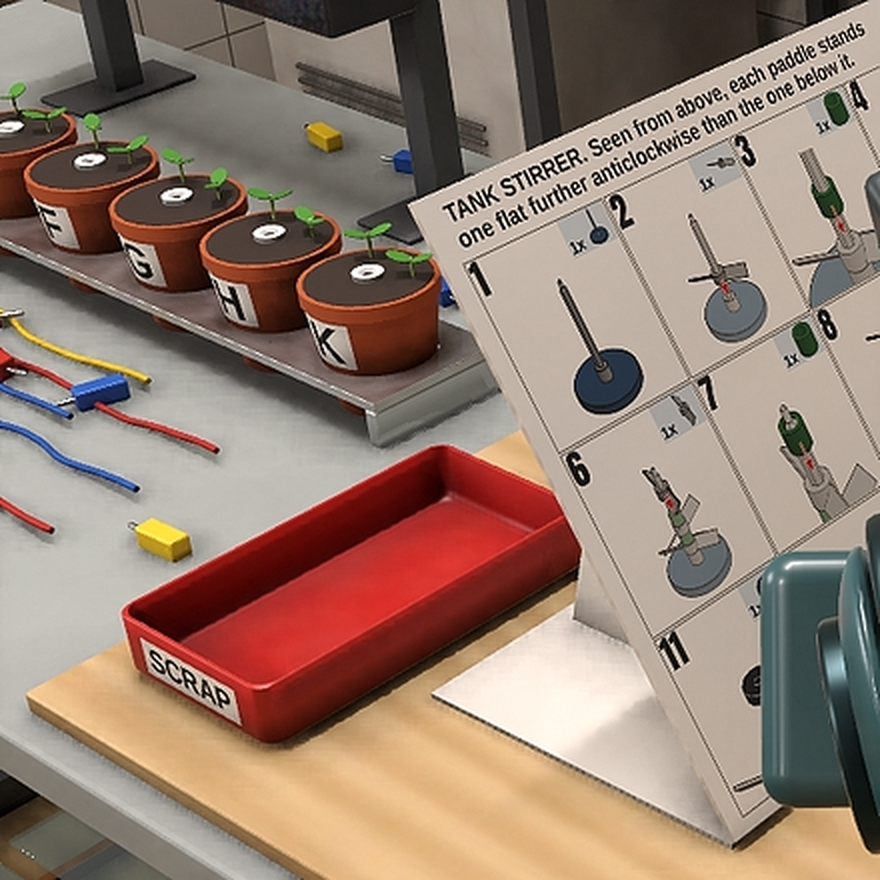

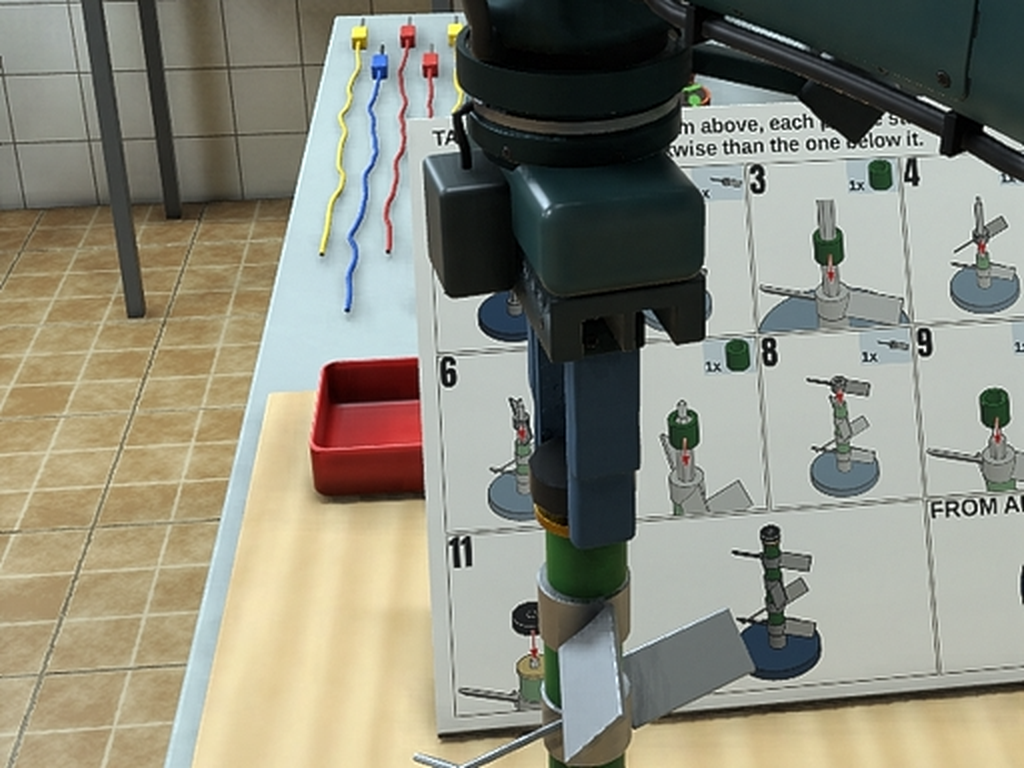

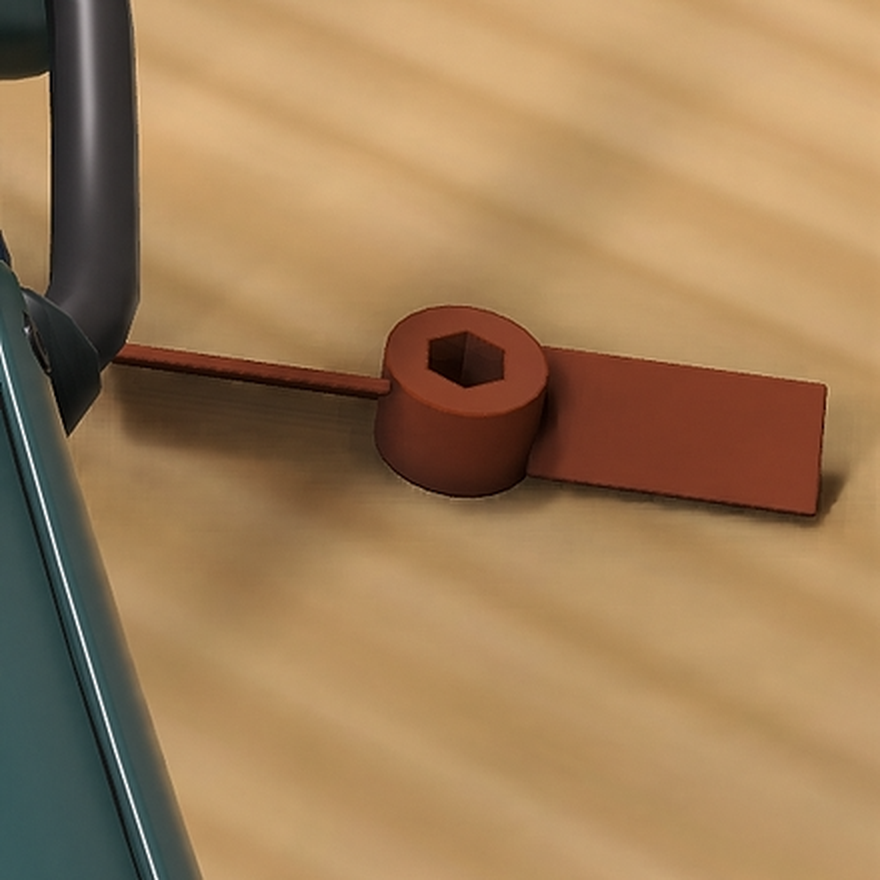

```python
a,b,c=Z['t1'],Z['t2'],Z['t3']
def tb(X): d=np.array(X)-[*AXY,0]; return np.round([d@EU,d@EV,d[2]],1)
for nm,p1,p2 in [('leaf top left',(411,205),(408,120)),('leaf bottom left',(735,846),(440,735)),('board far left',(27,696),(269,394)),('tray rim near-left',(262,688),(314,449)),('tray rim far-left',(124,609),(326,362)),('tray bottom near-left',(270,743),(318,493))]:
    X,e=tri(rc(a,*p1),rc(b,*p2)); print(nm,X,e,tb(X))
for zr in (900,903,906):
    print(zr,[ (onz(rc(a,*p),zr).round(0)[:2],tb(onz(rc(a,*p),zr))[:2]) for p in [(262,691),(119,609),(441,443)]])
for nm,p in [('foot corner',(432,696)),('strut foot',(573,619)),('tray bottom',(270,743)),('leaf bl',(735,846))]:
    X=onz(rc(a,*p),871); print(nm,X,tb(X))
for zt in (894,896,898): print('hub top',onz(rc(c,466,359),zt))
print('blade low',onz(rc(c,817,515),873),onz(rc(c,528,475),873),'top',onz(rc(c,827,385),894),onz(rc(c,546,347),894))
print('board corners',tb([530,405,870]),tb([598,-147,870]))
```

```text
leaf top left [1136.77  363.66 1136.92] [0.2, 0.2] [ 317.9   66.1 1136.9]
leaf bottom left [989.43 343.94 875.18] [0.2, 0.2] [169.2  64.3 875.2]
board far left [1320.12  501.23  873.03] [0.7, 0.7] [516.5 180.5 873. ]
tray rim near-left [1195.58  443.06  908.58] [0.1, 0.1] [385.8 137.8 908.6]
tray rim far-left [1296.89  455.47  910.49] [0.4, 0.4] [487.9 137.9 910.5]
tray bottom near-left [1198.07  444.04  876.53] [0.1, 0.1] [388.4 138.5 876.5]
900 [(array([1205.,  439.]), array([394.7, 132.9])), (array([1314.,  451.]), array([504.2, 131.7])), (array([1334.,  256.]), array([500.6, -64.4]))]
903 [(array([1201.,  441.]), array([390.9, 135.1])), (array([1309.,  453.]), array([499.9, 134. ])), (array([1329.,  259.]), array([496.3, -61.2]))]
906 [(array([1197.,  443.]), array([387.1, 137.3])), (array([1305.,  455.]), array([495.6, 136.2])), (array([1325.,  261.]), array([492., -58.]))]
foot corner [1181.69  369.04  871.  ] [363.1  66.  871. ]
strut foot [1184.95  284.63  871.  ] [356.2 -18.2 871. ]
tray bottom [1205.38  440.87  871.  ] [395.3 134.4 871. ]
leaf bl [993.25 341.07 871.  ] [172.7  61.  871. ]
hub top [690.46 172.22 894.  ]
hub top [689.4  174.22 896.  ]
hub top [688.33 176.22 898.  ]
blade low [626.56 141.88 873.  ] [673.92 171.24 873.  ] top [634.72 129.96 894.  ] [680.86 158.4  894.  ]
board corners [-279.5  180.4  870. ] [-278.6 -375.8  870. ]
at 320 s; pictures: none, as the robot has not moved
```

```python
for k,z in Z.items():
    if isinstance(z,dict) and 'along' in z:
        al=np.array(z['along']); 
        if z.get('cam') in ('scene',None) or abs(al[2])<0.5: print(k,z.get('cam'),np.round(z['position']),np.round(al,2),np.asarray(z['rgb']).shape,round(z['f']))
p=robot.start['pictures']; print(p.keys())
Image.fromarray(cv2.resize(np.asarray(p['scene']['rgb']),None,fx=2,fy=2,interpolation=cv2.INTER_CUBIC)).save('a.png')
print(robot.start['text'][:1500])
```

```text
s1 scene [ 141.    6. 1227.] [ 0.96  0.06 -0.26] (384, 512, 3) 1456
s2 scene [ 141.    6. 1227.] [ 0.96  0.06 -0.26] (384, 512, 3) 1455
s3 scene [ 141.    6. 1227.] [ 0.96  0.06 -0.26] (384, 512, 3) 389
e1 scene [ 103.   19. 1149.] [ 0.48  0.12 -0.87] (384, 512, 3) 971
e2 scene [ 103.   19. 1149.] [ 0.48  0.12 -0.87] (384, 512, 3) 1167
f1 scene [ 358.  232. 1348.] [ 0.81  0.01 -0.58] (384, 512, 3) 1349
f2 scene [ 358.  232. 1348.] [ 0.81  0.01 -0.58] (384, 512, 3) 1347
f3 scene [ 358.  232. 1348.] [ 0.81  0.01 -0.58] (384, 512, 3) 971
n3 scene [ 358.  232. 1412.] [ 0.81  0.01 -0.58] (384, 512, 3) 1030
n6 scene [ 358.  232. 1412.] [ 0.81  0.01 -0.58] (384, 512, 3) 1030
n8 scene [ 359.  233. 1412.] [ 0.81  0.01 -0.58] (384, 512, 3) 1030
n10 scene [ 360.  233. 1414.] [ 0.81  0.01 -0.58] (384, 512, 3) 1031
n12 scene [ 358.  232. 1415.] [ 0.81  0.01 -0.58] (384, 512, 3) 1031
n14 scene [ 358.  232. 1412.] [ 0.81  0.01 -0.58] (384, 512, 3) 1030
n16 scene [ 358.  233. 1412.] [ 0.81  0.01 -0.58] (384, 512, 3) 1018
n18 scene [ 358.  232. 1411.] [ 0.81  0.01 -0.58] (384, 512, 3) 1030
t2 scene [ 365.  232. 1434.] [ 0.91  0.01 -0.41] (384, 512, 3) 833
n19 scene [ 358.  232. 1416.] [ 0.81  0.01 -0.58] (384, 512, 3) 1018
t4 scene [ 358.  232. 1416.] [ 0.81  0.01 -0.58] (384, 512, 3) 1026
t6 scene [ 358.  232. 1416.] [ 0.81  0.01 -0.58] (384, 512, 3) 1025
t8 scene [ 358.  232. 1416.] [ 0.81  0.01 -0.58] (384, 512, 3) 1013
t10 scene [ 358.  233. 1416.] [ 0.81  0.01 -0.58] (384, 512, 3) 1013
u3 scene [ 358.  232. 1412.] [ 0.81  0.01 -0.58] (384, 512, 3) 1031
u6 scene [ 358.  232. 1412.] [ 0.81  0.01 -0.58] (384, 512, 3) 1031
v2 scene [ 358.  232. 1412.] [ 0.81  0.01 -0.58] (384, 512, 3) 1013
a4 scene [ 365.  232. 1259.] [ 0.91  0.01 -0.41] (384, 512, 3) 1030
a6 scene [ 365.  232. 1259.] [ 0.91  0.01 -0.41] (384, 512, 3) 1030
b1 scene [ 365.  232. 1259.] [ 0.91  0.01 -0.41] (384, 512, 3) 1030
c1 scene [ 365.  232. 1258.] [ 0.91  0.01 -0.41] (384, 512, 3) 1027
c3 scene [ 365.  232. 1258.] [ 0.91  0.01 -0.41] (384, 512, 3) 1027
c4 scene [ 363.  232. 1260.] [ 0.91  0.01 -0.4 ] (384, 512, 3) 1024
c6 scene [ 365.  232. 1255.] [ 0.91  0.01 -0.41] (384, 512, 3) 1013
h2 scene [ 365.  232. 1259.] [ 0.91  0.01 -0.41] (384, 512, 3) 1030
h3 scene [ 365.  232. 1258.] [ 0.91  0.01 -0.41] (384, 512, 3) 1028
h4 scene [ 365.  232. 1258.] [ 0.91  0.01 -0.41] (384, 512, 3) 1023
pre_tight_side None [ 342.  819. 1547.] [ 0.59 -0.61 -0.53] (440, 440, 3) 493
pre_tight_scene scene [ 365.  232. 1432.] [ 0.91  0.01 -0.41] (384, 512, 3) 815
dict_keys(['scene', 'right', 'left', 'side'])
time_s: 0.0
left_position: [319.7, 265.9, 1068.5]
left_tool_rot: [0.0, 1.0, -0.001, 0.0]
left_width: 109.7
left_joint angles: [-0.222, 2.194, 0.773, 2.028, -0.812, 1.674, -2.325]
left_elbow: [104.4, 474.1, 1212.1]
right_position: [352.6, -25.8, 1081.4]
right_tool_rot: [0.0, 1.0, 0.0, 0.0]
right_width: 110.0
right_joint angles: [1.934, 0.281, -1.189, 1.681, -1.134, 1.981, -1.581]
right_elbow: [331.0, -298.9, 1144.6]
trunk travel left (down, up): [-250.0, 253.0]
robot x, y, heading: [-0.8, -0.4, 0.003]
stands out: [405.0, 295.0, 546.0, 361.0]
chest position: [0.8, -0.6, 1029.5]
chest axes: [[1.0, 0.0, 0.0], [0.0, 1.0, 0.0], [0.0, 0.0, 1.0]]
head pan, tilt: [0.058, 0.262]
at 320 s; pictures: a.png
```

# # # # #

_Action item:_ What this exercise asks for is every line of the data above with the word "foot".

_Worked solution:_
for nm,p in [('foot corner',(432,696)),('strut foot',(573,619)),('tray bottom',(270,743)),('leaf bl',(735,846))]:
foot corner [1181.69  369.04  871.  ] [363.1  66.  871. ]
strut foot [1184.95  284.63  871.  ] [356.2 -18.2 871. ]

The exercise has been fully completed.